A la fin du 2ème jour, on vous dépose au village maya de LACANJA CHANSAYAB. Un panneau mentionne à l’entrée : village ECOTOURISTICO. Nous pouvons dire qu’il s’agit d’un village BUSINESSTOURISTICO. En fait, les différents campement offres des cabanas avec internet, wifi… et ce ici perdu dans la jungle et à plus de 2 heures de route de PALENQUE. Si quelques personnes continuent de porter la longue tunique blanche de leur ethnie, la majorité des villageois arborent des tenues modernes. Dans la forêt, la cascada Ya Toch Kusam et les ruines Lacanja n’offrent aucun intérêt, excepté de de se promener dans la jungle. En fait, cette halte coûte chère au vu de ce qu’elle offre. A DECONSEILLER.

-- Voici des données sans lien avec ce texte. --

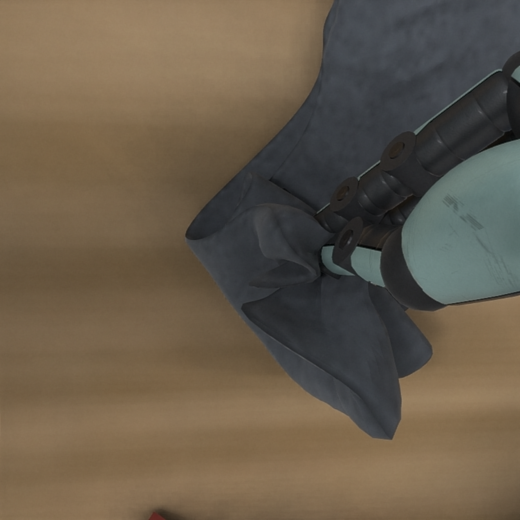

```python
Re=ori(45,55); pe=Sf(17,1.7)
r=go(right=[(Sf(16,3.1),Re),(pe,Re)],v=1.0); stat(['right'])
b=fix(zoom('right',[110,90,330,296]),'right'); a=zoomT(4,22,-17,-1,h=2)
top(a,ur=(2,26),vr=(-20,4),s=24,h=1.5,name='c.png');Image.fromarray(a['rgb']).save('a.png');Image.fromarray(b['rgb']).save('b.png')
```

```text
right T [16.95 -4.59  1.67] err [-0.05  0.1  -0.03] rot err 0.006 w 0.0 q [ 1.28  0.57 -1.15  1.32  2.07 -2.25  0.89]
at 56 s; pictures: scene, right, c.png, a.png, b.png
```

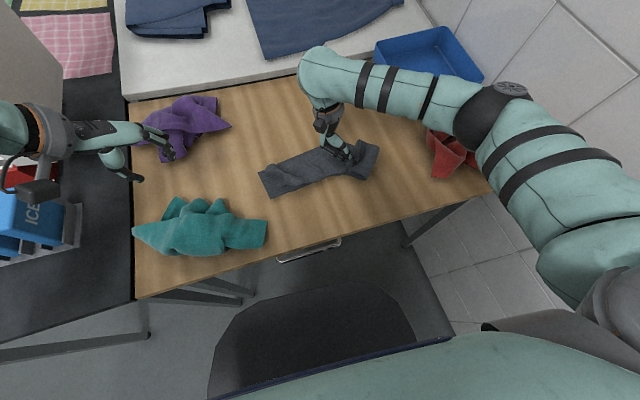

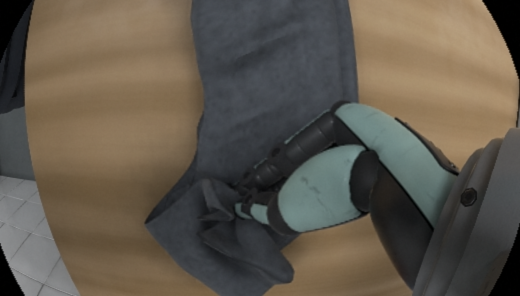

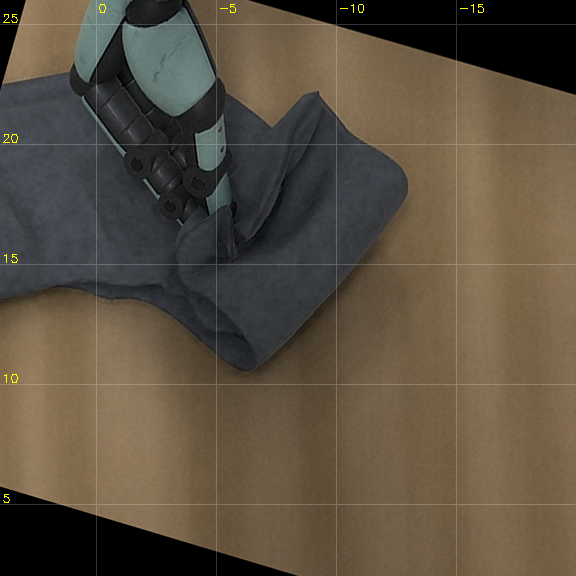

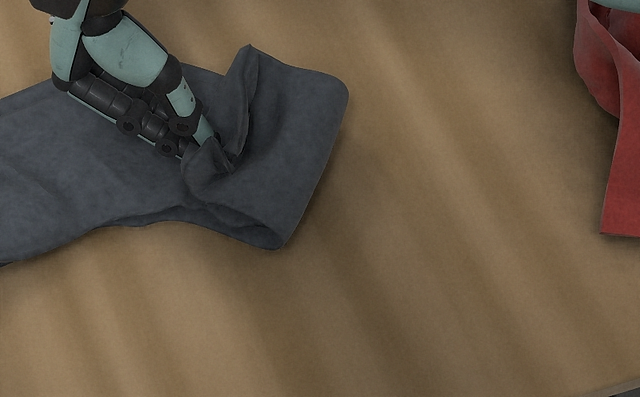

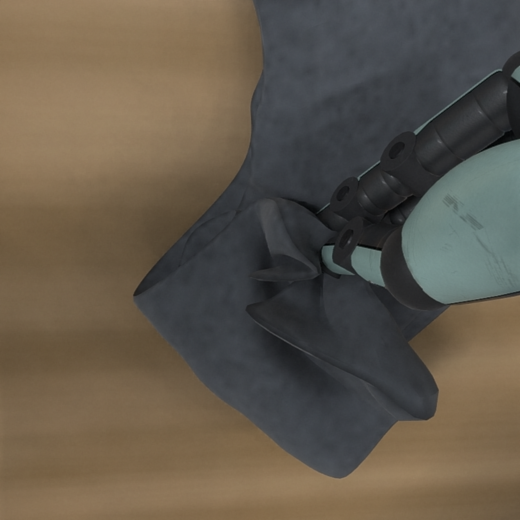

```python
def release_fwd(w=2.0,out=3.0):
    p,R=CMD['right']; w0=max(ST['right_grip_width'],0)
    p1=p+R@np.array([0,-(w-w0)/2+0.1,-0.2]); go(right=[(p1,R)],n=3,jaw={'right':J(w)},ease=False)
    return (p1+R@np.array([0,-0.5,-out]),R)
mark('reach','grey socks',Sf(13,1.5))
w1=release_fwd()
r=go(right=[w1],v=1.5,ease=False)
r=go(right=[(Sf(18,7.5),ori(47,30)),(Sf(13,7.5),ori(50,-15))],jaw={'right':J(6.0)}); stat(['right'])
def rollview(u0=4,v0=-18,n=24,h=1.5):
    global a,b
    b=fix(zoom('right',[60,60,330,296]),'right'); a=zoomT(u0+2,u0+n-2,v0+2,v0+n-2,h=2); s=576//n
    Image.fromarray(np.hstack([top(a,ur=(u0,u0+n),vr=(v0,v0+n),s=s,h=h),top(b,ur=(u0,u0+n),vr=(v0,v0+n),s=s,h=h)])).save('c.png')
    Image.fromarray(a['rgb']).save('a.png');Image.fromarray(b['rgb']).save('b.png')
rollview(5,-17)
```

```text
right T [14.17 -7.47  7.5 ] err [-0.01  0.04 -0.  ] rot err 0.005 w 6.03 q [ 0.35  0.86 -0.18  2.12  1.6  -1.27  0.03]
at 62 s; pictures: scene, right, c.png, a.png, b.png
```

Les états du sud du MEXIQUE, Oaxaca, Chiapas, Tabasco et Guerrero, sont pauvres voir très pauvres. Il est de notoriété publique que plus de 75% des indigènes sont pauvres à plusieurs niveaux. En fait ils ont des revenus très faibles et n’ont pas accès aux services de bases, tels que la santé, l’éducation, l’eau potable…  Cela est dû en grande partie car la population est majoritairement composée d’indigènes. Nous nous en étions rendu compte dans la ville d’OAXACA où bon nombre d’indigènes vendaient toutes sortes de produits artisanaux mais aussi beaucoup réclamaient de l’argent. A notre arrivée  à SAN CRISTOBAL de las CASAS, la surprise est encore plus grande, car la population est majoritairement composée d’indigènes. pen19219-1.jpgUne partie vit en périphérie de la ville, mais surtout dans les nombreux villages environnants.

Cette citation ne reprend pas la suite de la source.